L'épisode a laissé des traces. Il servira de moultes façons à la droite pour démontrer au choix :

- ou bien que les promesses de la gauche étaient irresponsables, démagogiques

- ou bien que l'on ne peut désormais conduire une politique économique qui aille à l'encontre de celle de nos partenaires - en particulier européens et tout spécialement allemands

- ou bien encore que la gauche est incapable de gérer le pays sans produire de lourdes catastrophes économiques ou financières.

N'est-ce pas, après tout, l'argument utilisé la semaine dernière par Sarkozy lorsqu'il fit mention à la fois de la retraite à 60 ans et des 35h ?

Glissements insensibles

La presse aura ainsi bruissé jusqu'à satiété des promesses de Hollande sur l'enseignement, se gobergeant des ambiguïtés, des hésitations et des imprécisions que Hollande comme son entourage faisaient planer.

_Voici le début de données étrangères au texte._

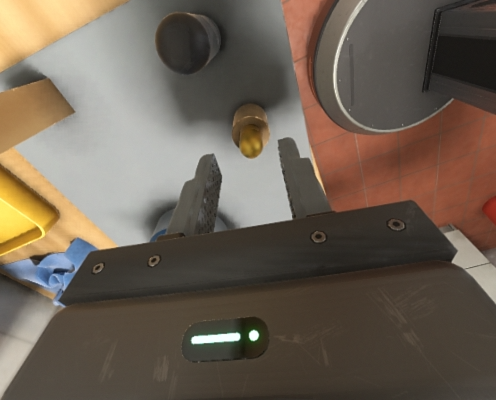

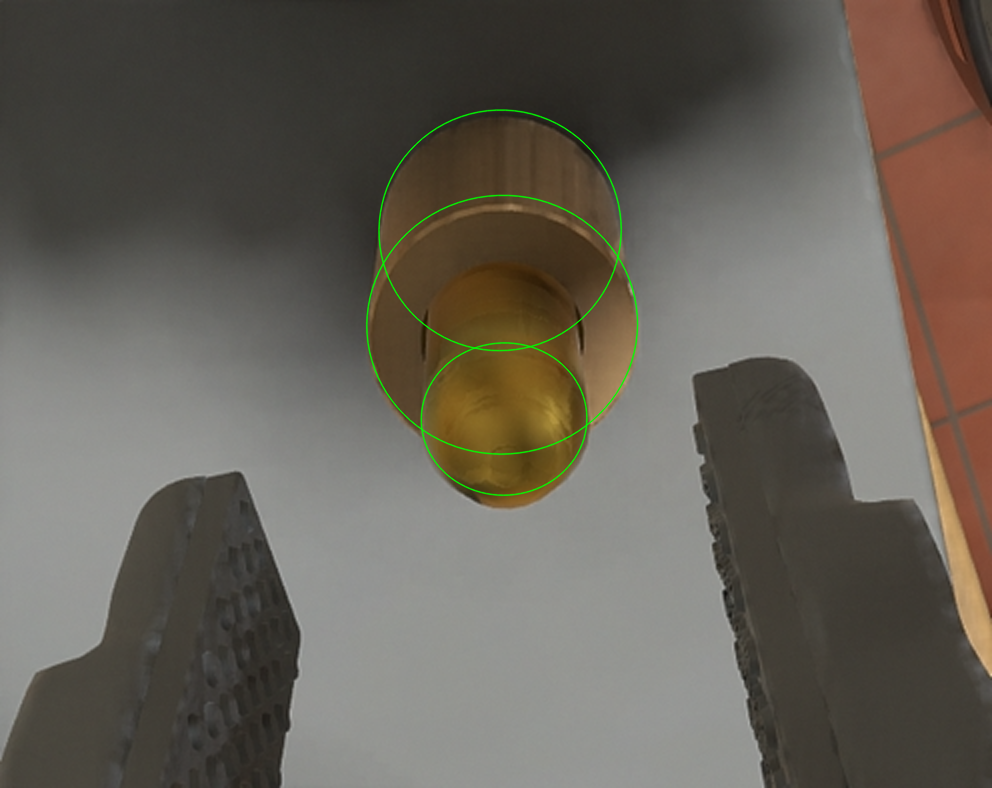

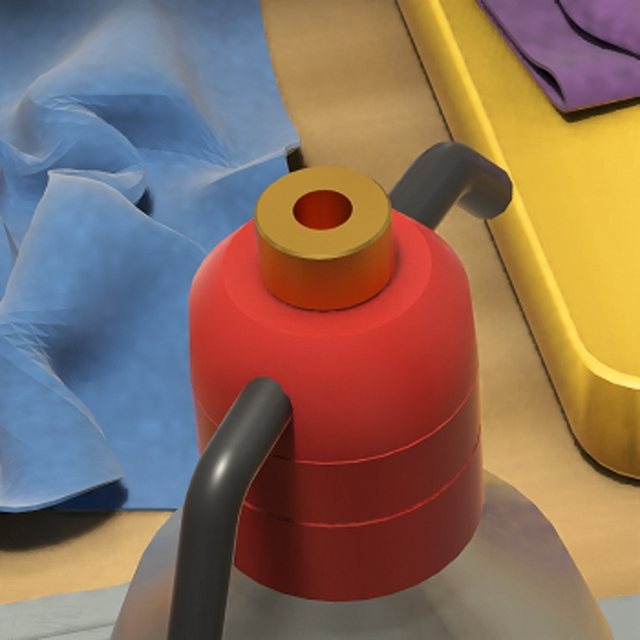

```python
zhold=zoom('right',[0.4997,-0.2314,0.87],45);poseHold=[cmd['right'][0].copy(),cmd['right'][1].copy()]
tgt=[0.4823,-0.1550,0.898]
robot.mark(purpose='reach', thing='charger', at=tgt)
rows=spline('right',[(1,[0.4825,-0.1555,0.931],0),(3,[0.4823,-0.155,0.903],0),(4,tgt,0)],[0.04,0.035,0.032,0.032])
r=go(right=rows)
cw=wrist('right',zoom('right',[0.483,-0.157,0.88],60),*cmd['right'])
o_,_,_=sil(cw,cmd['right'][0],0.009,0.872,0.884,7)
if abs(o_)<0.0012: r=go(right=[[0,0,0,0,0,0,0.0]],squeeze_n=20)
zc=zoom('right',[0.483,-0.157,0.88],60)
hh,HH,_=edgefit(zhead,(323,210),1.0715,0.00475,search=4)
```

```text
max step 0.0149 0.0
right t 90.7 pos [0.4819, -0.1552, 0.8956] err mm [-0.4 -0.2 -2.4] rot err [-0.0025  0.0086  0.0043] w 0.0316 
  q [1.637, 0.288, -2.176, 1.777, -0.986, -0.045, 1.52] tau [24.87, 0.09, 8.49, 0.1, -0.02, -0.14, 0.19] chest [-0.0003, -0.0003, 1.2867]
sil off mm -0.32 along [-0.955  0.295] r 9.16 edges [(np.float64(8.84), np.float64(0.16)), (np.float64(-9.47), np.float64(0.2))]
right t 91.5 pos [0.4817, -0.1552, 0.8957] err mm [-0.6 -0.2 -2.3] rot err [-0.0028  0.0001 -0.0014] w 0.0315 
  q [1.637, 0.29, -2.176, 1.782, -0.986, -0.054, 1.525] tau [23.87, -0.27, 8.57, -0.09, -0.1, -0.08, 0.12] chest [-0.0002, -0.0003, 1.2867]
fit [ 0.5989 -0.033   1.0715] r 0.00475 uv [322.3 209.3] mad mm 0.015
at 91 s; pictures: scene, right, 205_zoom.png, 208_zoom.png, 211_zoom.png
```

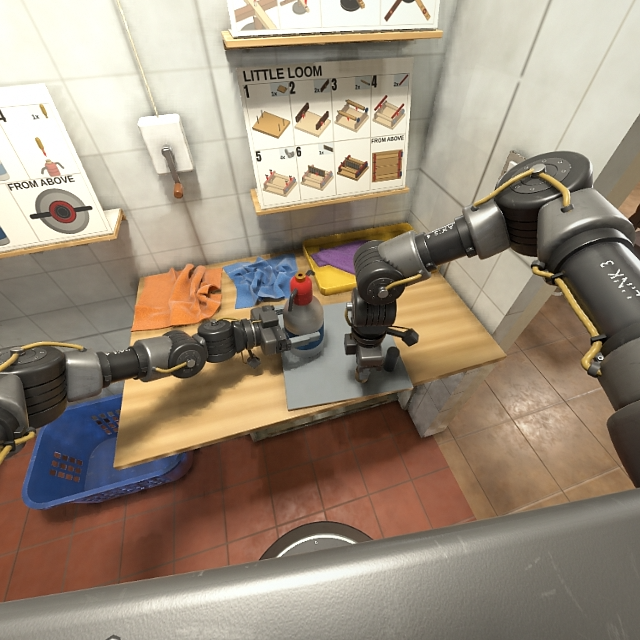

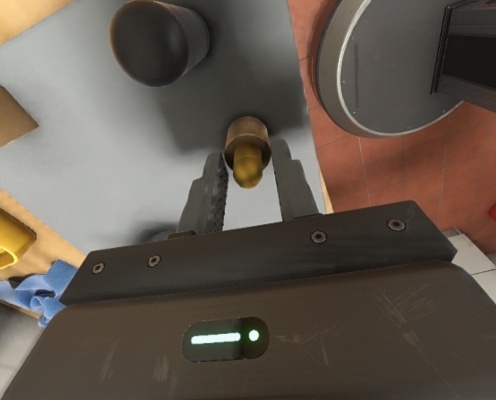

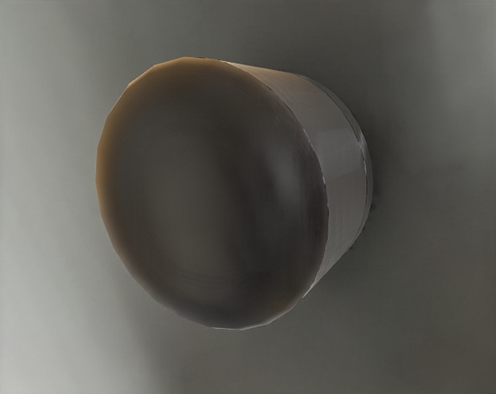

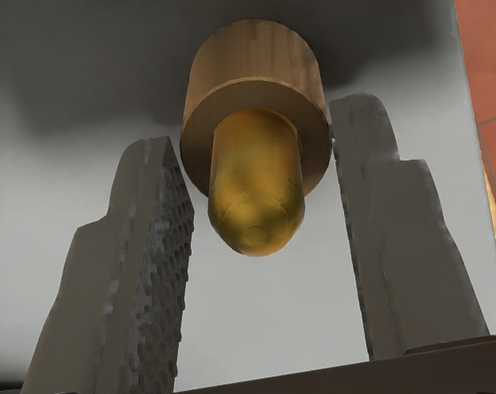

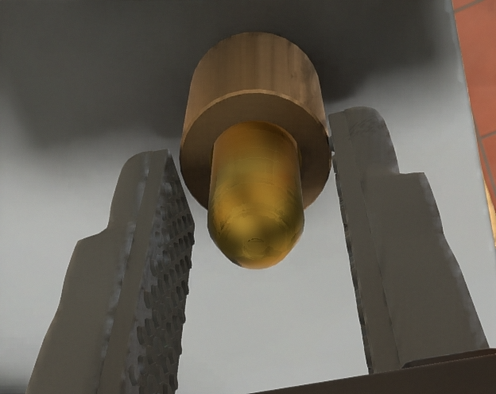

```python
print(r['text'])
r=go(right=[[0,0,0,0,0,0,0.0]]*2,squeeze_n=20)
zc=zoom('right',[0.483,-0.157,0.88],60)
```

Quel coût ? Combien de postes créés ? Dans quels délais ? ...

Le fait même que Hollande pondère désormais son propos en réunissant non seulement ses proches mais aussi le parti pour revoir le programme de celui-ci à l'aune des derniers développements de la crise de la dette, mais aussi des perspectives de croissance ramenées à 1%, montre qu'à gauche on est conscient du danger, mais que l'on n'a pas vraiment ecore de réponse pour sortir de ce piège.

Le fait même que l'on évoque ici et là la figure de Mendès France ne saurait être anodin, lui qui, précisément, incarne la gauche de gouvernement, à la fois parce qu'il est une figure emblématique de la gauche, depuis 36 mais évidemment depuis 54, mais précisément d'une gauche rigoureuse qui n'hésite pas à parler franc et à prendre le risque de la rigueur - ce qu'il a d'emblée montré en démissionnant du gouvernement provisoire de de Gaulle le 6 avril 45, refusant de cautionner la politique économique à ses yeux trop dilatoire que proposait Pléven.

Stratégie

Réenchanter le rêve français avait-il proclamé au soir des primaires qui virent sa victoire : ce pléonasme savoureux - je ne sache pas de rêve qui ne soit enchanteur : quand il ne l'est pas ceci se nomme cauchemar - dit toute l'aporie de la posture du candidat qui doit à la fois dessiner des horizons qui fassent envie et, pour les rendre possibles, s'enraciner dans un réel qui n'a rien, décidément, de merveilleux.

Comment se sortir d'un tel piège ?

Classiquement en retournant ces armes contre son adversaire c'est bien ce qu'il fit dans l'interview accordée au Monde suite à l'intervention présidentielle.

Plus généralement en jouant sur le temps, c'est-à-dire en étalant sur la durée du mandat des mesures qu'on eût pu espérer plus rapides, plus massives. Freud nous l'avait appris : quand le principe de réalité se mêle du principe de plaisir ceci se nomme refoulement au mieux, répression, au pire. Celui qui voulut être un président normal ne manquera pas d'être préalablement un candidat du Sur-Moi et, dans ces cas-là, la morale n'est jamais loin.

Dialectiquement, en déplaçant les points d'application des forces contradictoires ; en se jouant de ce que ce serait la puissance même des contradictions qui dessinera la perspective. Autrement dit, en surfant sur la crise elle-même, sur le retour de ce refoulé qu'est le réel : ce qui revient à être d'autant plus audacieux que la crise est grave.

Ce n'est pourtant pas le chemin que semble devoir prendre Hollande qui cherche manifestement à pondérer le programme du PS, avec son accord : et pourtant ...

La course a commencé entre le désespérant probable et l'improbable porteur d'espoir. Ils sont du reste inséparables : "Là où croît le péril croît aussi ce qui sauve" (Friedrich Hölderlin), et l'espérance se nourrit de ce qui conduit à la désespérance.

Faire le pari de l'improbable porteur d'espoir ? selon le mot de Morin ?

Les nuits sont enceintes et nul ne connaît le jour qui naîtra.